Well, in this psalm it uses a figure of speech that you may have come across but maybe not known what it's called – called a merism. And a merism is a figure of speech where you take two extremes and you use that to indicate totality – everything in between as well. Things in the psalms like "As far as the east is from the west." OK, you meet this too.

So here we go – take the vertical dimension first: from the furthest reaches of the Earth's depths to the mountain peaks. Then take the horizontal dimension: God made the sea; God made the land. And the idea is quite clear – it's saying absolutely everything that there is in three-dimensional space is his. The world is not divided between different deities. There's not some competition for control. It is all his.

And the New Testament would add to that – it all belongs to Jesus, because he made it. So here is Colossians chapter 1:15–17:

"The Son is the image of the invisible God, the firstborn over all creation.
For in him all things were created: things in heaven and on Earth, visible and invisible, whether thrones or powers or rulers or authorities; all things have been created through him and for him.
He is before all things, and in him all things hold together."

If the world was a place where different gods battled it out for control, it would be a really frightening world to live in. Instead, we have a world where our God is the great God – the great King. It is all his.
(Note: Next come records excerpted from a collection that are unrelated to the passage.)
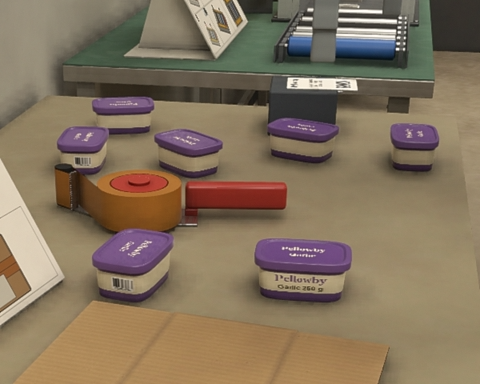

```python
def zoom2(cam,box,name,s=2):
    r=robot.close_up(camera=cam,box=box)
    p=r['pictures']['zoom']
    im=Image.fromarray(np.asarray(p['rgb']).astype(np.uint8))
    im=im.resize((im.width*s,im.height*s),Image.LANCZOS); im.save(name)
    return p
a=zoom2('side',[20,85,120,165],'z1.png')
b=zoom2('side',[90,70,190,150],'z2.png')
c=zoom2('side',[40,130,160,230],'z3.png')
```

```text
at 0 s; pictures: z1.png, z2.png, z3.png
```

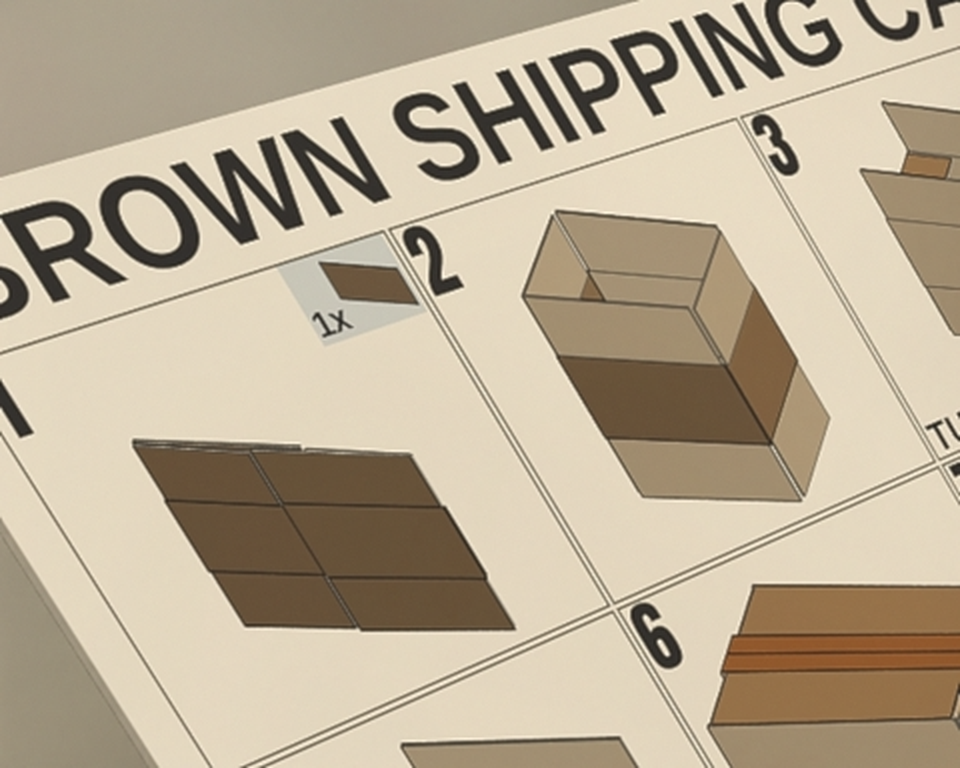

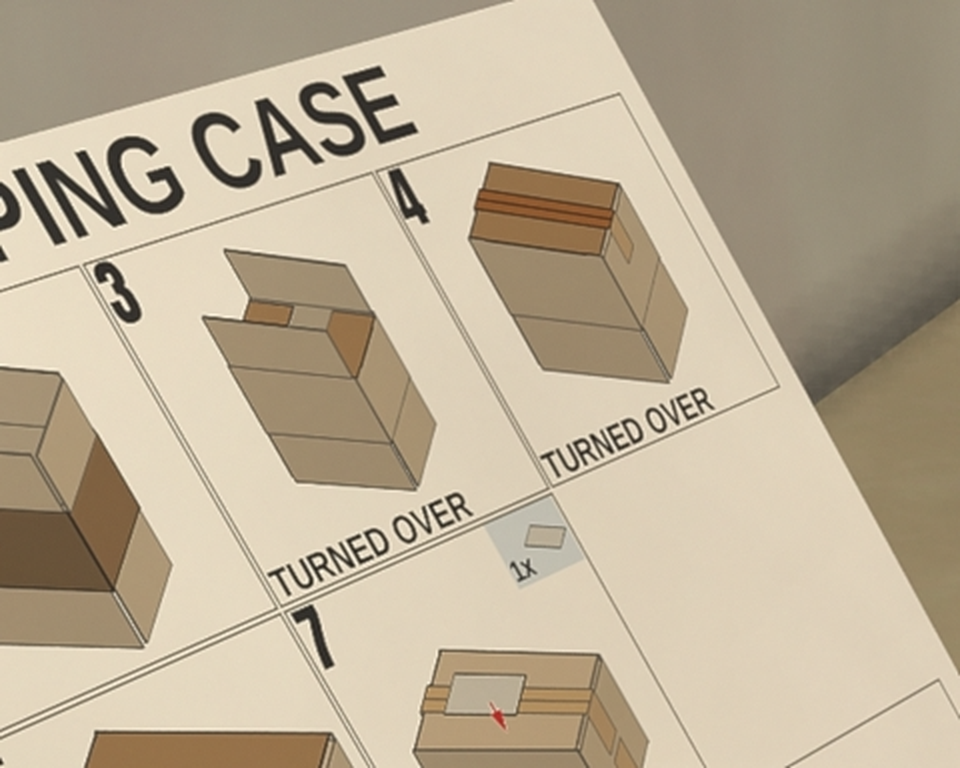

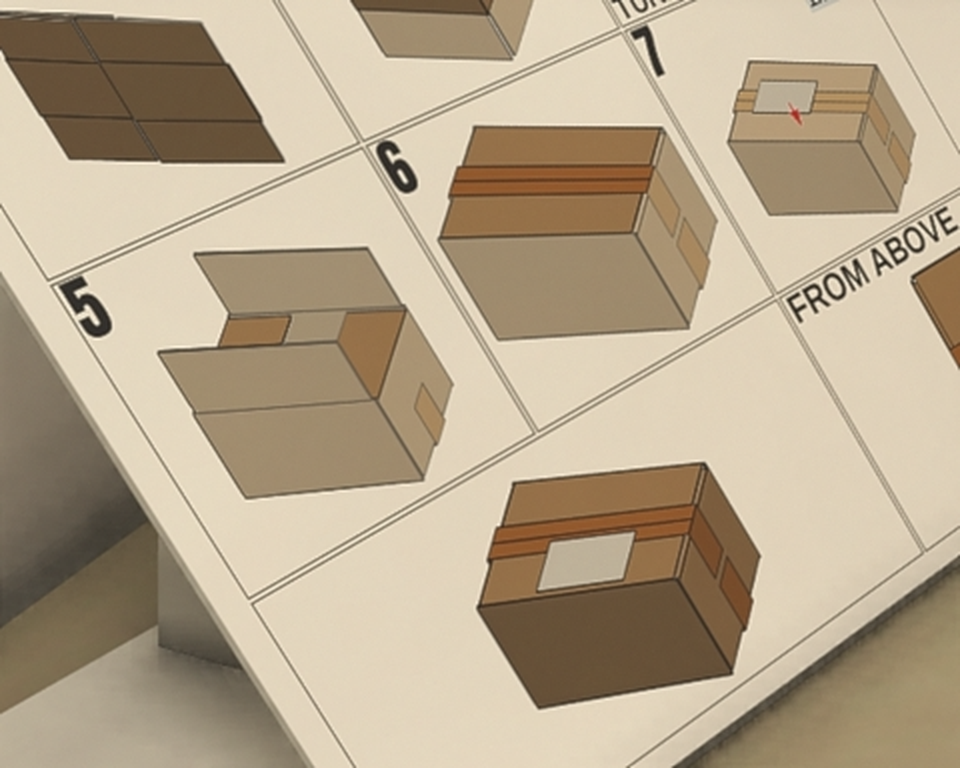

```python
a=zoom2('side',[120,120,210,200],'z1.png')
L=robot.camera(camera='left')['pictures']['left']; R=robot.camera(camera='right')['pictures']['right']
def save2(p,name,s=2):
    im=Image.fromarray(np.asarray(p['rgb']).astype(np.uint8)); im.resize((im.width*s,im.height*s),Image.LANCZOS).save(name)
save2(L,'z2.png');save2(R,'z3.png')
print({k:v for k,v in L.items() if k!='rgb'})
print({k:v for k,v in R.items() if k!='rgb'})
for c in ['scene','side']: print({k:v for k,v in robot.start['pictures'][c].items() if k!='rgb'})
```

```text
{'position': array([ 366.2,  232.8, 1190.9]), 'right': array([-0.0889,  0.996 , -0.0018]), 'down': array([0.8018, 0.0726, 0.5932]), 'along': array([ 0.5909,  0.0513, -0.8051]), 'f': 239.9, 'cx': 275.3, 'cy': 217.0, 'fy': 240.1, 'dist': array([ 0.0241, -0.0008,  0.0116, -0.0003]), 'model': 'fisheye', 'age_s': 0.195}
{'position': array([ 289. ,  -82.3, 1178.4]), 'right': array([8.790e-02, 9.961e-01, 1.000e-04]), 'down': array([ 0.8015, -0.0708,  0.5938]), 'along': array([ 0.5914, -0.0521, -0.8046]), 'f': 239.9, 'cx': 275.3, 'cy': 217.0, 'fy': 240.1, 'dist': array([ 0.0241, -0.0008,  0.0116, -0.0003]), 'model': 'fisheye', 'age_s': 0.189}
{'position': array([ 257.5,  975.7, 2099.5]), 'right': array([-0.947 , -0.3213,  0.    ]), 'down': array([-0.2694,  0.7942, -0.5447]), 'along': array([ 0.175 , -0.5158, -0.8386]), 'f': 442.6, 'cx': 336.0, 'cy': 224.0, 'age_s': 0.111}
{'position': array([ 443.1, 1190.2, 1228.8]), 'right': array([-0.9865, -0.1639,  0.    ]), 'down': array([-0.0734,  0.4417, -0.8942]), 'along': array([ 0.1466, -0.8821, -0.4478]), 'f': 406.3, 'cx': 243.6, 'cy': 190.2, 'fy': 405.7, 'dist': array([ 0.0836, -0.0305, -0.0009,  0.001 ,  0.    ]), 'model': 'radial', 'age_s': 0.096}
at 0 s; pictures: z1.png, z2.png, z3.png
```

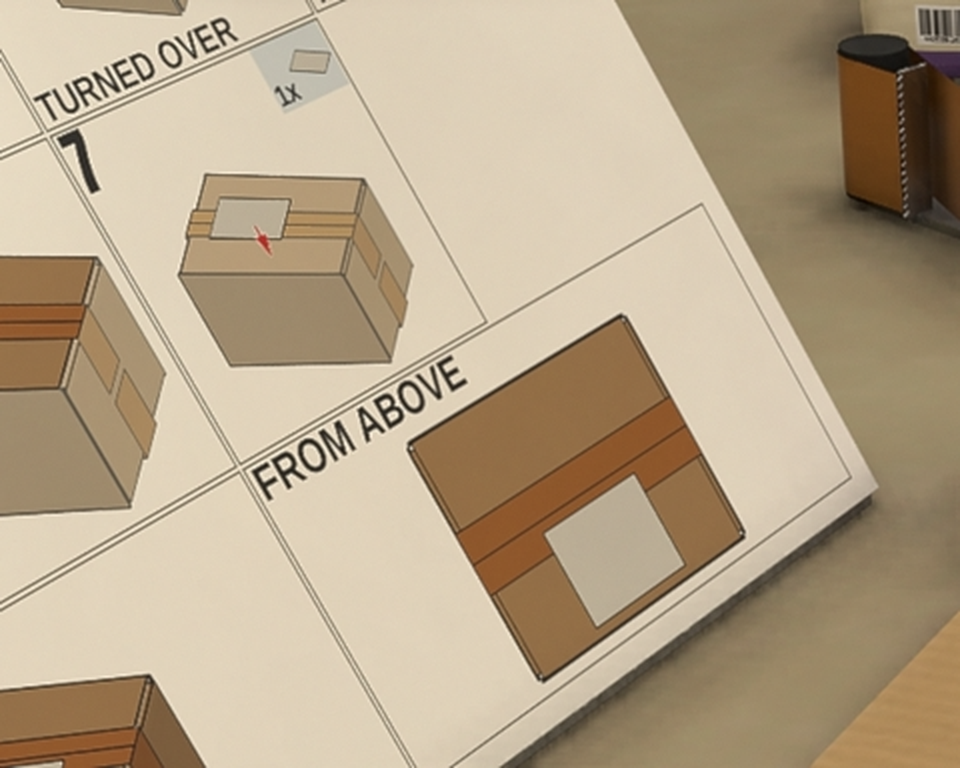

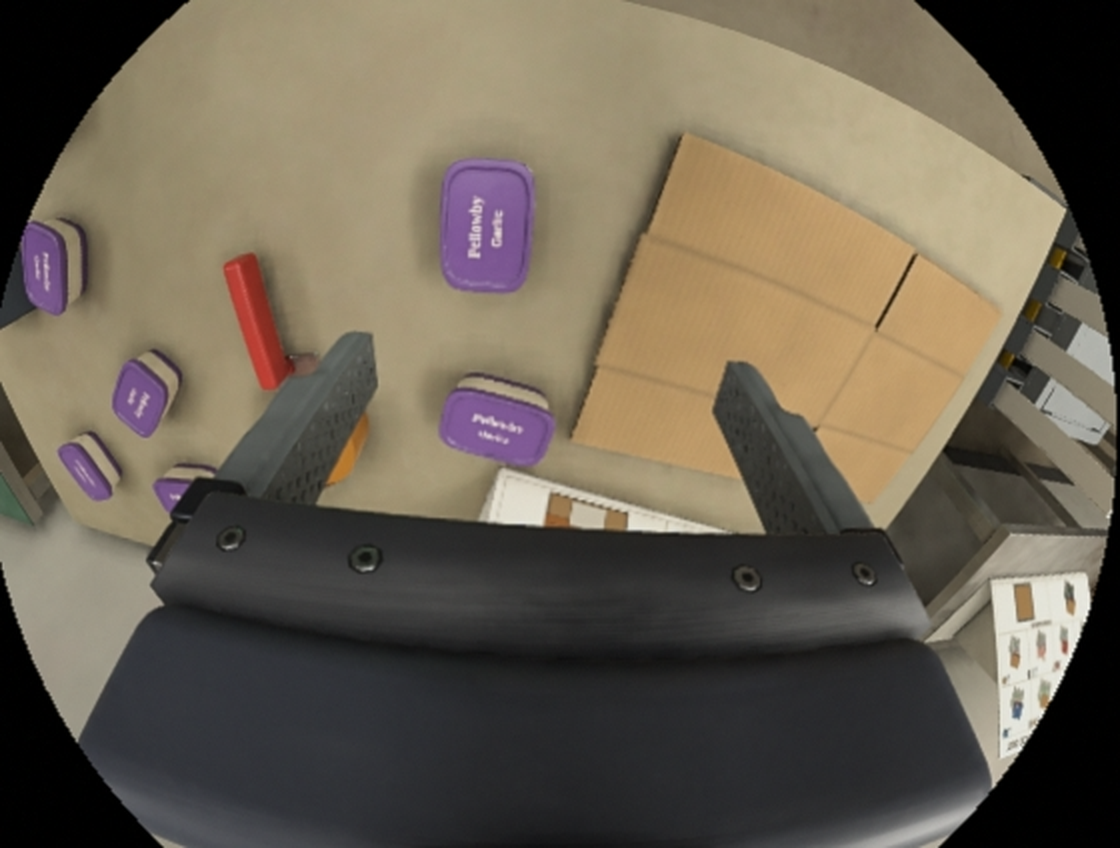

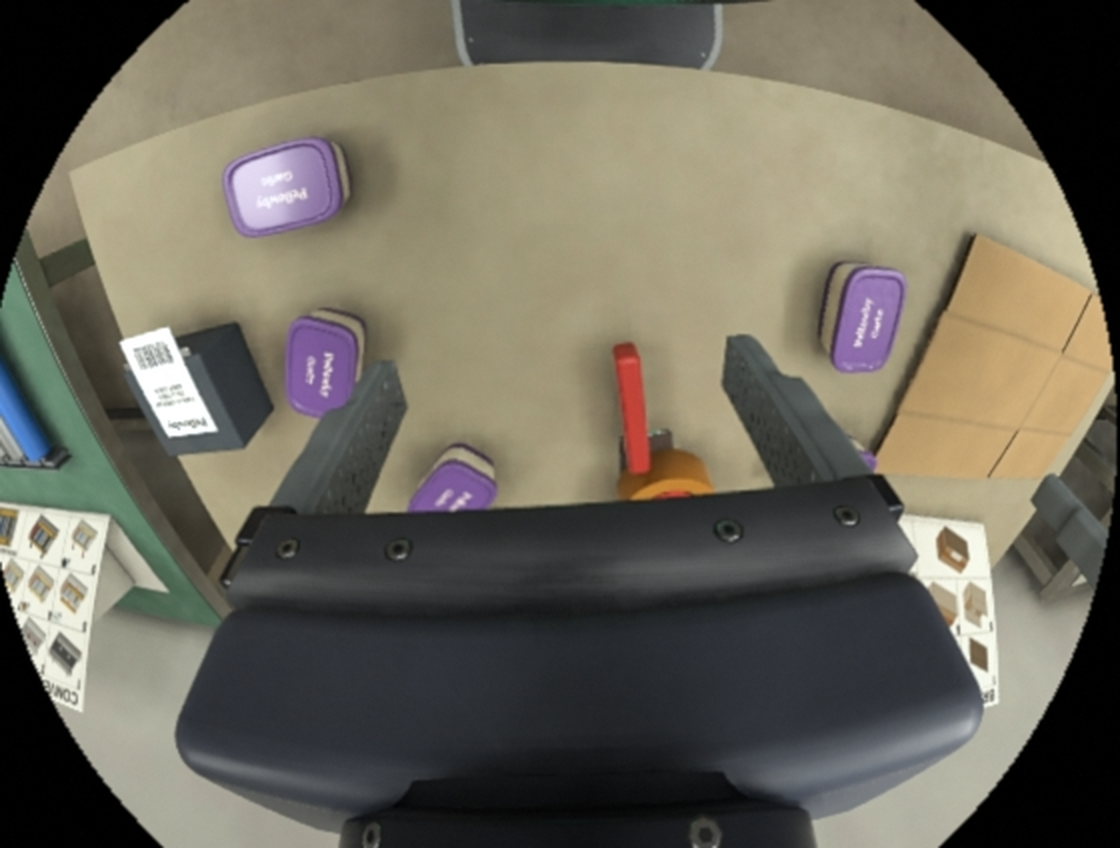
Which is why we must come along. We must sing. We must shout. As God's people, we know that we are secure. But it's not just what God's people need to do. We're not called to praise because he's redeemed us here – we're called to praise him because he's the one true God. Which means all people must worship him.

So: Come, let's sing to the Creator.

2. Come, let us bow to our shepherd

And then the second one: Come, let's bow to our Shepherd.

Come, let's bow to our Shepherd. And again, it's a sentence of two halves – there's what we have to do: Come, let's bow, and then there's why – because he's our Shepherd.

2a. Come, let us bow

So, verse six: Let us bow.
Come, let us bow down in worship,
let us kneel before the Lord our Maker.

Now, this talk of worship could make you think that we're still in the language of verses 1 and 2 – it's still talking about music. Because in the modern day, when we speak about Come, let's worship, we think about what we do when the band gets up and we sing. But this is different.

There are three verbs in verse five, and they're all to do with going low. So if I put it more literally: Come, let us bow low and bow down. Let us kneel...

For example, that first word, come. Let's bow low. It's quite a common word. We first meet it in — or one of the places we meet it, sorry — is in Genesis chapter 18, verse 2. Some visitors come to meet Abraham and Sarah, and we are told that Abraham looked up and saw three men standing nearby. When he saw them, he hurried from the entrance of his tent to meet them and bowed low to the ground. He didn't start to sing his favourite worship song — he bowed before them.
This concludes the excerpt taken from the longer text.